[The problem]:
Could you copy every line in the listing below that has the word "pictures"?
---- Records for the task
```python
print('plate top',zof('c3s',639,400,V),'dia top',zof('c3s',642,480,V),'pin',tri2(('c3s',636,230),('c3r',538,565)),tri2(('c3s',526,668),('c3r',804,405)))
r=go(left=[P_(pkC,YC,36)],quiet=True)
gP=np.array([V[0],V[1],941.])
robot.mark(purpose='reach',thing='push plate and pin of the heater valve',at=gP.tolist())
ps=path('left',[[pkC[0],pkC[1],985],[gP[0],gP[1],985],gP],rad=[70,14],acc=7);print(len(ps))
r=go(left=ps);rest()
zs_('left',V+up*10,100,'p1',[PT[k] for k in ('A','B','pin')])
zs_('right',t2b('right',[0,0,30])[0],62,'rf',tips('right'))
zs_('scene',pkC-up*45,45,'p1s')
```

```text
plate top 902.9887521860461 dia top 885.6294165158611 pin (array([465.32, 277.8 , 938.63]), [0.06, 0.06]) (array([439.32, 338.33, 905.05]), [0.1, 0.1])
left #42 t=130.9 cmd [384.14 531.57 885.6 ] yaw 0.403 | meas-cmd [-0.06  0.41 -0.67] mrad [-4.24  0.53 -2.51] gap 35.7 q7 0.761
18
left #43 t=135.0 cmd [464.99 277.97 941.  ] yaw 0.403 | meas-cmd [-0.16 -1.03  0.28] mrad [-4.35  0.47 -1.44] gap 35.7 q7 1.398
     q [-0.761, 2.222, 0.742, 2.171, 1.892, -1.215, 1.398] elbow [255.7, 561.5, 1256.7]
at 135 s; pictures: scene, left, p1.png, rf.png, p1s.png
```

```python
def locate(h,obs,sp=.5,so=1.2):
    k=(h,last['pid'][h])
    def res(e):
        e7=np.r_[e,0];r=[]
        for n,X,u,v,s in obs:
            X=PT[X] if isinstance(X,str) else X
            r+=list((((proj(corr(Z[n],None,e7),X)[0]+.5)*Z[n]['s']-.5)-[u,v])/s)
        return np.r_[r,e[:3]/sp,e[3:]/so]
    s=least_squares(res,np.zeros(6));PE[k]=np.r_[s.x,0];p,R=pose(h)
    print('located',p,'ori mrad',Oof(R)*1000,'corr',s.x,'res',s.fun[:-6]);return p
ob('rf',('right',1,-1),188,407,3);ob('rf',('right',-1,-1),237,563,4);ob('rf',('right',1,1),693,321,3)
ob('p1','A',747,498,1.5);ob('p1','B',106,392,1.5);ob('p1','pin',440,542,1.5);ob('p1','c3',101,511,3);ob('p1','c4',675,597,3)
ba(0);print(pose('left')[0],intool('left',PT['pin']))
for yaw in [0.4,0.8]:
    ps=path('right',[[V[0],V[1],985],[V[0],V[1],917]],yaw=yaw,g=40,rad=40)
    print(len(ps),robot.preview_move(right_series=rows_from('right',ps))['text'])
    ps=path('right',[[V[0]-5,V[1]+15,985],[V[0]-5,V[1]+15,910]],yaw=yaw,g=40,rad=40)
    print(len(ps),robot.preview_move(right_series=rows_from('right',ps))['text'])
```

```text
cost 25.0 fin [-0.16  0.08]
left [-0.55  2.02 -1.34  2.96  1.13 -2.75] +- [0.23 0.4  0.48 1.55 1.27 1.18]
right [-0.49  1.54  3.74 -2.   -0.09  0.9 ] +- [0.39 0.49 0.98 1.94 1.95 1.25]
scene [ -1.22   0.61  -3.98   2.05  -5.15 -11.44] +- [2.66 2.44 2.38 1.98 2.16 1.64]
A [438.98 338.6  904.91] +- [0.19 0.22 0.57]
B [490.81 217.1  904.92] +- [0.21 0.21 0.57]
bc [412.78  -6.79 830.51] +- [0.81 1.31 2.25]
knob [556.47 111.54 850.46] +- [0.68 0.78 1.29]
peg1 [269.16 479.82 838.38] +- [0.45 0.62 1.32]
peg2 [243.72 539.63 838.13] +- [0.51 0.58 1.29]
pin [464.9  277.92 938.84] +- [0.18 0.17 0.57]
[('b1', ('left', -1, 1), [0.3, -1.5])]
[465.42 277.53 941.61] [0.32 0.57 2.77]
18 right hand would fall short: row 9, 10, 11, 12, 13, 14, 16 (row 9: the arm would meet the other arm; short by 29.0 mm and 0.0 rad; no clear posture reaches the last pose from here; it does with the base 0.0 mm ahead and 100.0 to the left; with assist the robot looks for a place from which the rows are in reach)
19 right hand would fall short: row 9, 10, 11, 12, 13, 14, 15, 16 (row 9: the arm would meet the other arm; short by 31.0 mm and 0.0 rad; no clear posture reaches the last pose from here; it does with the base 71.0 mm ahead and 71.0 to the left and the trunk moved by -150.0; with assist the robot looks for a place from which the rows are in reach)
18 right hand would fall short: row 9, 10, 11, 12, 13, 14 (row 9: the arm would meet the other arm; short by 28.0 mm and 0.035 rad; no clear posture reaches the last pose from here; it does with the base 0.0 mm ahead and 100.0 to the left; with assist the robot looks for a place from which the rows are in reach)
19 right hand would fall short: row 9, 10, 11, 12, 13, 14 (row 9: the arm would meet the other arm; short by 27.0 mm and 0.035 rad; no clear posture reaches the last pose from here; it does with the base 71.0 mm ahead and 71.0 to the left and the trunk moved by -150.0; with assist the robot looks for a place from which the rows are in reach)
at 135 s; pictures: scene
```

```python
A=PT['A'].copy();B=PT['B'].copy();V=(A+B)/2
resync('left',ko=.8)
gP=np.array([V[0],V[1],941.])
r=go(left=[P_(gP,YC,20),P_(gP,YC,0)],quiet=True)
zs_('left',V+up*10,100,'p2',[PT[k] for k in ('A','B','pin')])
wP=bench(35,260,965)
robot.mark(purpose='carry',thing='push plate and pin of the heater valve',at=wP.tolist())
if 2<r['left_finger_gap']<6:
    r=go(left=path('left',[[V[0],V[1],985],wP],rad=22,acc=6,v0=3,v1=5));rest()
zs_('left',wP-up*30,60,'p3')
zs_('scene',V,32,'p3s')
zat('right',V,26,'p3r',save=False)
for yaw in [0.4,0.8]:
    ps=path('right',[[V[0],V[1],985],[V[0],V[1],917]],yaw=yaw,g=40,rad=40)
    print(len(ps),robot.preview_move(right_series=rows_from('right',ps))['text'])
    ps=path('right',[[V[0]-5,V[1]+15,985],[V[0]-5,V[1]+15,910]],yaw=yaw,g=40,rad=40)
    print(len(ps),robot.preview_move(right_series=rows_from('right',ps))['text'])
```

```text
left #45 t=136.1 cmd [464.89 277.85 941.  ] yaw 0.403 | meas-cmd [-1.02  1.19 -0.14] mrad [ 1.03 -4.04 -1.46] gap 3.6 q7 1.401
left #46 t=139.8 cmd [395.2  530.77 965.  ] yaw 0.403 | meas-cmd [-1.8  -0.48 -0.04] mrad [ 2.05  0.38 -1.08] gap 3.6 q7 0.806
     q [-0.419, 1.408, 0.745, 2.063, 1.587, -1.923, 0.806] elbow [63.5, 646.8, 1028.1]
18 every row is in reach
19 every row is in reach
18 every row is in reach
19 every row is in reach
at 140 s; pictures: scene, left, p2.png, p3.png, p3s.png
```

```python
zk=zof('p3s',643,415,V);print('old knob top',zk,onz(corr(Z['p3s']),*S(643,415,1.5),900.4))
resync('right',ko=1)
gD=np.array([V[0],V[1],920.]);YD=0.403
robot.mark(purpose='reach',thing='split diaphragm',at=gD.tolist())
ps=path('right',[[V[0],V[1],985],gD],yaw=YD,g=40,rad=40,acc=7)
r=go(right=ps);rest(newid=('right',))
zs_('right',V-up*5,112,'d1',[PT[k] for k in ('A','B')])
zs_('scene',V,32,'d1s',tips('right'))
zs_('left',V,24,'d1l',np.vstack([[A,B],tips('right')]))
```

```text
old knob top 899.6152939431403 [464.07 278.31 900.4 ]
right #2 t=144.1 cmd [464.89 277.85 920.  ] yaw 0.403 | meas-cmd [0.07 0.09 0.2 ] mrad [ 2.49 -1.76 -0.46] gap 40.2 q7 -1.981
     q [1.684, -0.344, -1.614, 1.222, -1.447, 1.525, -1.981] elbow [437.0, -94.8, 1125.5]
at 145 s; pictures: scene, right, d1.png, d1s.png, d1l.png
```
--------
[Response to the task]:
at 135 s; pictures: scene, left, p1.png, rf.png, p1s.png
at 135 s; pictures: scene
at 140 s; pictures: scene, left, p2.png, p3.png, p3s.png
at 145 s; pictures: scene, right, d1.png, d1s.png, d1l.png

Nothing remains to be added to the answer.